The difference this time is that I'm not prohibiting myself from surfing the internet, or even from surfing Doomworld. I'll probably keep posting here on a semi-regular basis - but, it sure as hell won't be from my home computer, because in a moment I'm going to unplug the network cable from the back of my computer. Then, I'm going to unplug all other cords, leads and wires, separate all items of hardware that make up this computer, and possibly hide them all over the house. I've already uninstalled all of my games and deleted the porn stash I was keeping in my "discrete math" folder. The idea is to make it as difficult as possible for me to make the decision to "fuck it all" and then spend an entire day, or weekend, or weekend-plus-the-two-following-days-of-classes, absorbed in the most foolish and unsatisfying of computerized pursuits, suppressing the urge to pee, the urge to eat, and any and all thoughts pertaining to reality. For some of you, my dismantling my computer may seem like an unnecessarily drastic response, like when AndrewB chopped his balls off, but honestly, my life is in a shambles.
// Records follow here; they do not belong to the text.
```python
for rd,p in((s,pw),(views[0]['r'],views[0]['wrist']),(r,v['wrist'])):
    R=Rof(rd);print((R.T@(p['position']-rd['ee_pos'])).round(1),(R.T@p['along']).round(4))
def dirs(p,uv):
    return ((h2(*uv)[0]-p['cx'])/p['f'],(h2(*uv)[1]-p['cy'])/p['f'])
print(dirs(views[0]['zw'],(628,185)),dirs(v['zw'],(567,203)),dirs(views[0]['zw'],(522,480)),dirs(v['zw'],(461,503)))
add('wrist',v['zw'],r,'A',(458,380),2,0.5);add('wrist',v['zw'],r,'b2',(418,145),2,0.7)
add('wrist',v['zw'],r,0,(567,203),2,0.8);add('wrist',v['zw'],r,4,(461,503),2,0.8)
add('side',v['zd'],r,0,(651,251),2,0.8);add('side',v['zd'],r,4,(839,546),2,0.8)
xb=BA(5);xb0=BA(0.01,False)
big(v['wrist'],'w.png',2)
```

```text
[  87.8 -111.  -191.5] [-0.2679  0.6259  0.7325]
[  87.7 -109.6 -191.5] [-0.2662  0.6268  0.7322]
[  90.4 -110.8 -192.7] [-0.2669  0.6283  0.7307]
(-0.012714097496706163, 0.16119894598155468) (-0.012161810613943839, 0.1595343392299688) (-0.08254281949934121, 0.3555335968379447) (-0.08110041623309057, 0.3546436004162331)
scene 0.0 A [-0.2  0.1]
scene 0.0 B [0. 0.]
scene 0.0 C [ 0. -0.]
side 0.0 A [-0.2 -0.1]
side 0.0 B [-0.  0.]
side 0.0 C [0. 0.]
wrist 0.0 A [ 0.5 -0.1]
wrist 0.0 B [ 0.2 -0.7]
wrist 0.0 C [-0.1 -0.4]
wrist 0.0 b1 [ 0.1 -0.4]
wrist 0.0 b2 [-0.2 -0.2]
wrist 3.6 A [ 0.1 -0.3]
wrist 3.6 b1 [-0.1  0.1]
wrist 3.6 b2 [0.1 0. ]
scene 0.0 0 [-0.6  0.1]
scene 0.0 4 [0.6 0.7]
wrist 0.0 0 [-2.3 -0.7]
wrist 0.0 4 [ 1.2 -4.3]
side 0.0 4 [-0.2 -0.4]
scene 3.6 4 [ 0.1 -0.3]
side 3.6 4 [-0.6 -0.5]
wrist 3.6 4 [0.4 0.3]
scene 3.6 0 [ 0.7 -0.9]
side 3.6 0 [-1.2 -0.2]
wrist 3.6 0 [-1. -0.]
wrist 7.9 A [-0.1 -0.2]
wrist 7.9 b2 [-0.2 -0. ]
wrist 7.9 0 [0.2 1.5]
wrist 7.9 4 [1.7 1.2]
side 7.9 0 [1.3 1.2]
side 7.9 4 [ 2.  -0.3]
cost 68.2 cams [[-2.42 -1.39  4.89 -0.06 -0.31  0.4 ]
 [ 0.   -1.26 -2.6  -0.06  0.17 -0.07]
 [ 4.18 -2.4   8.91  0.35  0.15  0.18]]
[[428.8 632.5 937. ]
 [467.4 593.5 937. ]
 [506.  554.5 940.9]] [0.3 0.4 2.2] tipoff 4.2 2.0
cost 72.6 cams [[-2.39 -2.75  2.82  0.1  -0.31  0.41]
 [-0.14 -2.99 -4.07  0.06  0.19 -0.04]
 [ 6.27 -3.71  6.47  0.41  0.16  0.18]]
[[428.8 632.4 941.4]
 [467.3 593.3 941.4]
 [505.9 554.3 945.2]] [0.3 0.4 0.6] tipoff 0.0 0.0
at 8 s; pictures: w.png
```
Yes, I realize that being depressed an unmotivated is the norm for an aimless student, but I like to think that I bring it to the next level. Also, I've realized that my brain chemistry is not actually to blame for my behaviour, as I think I actually have a naturally positive disposition, but what's suppressing that is an obsession with virtual escapes that passes the clinical test of "addiction" with flying colours. They say that talking about these things is good for you. This is such a lame addiction. I wish I was addicted to something cooler, like cocaine or opium. I was watching an episode of A&E's Intervention and this one girl was addicted to aerosol computer dusters. All I could think was "That is so lame." At least I can live with a can of aerosol computer duster without struggling with temptation.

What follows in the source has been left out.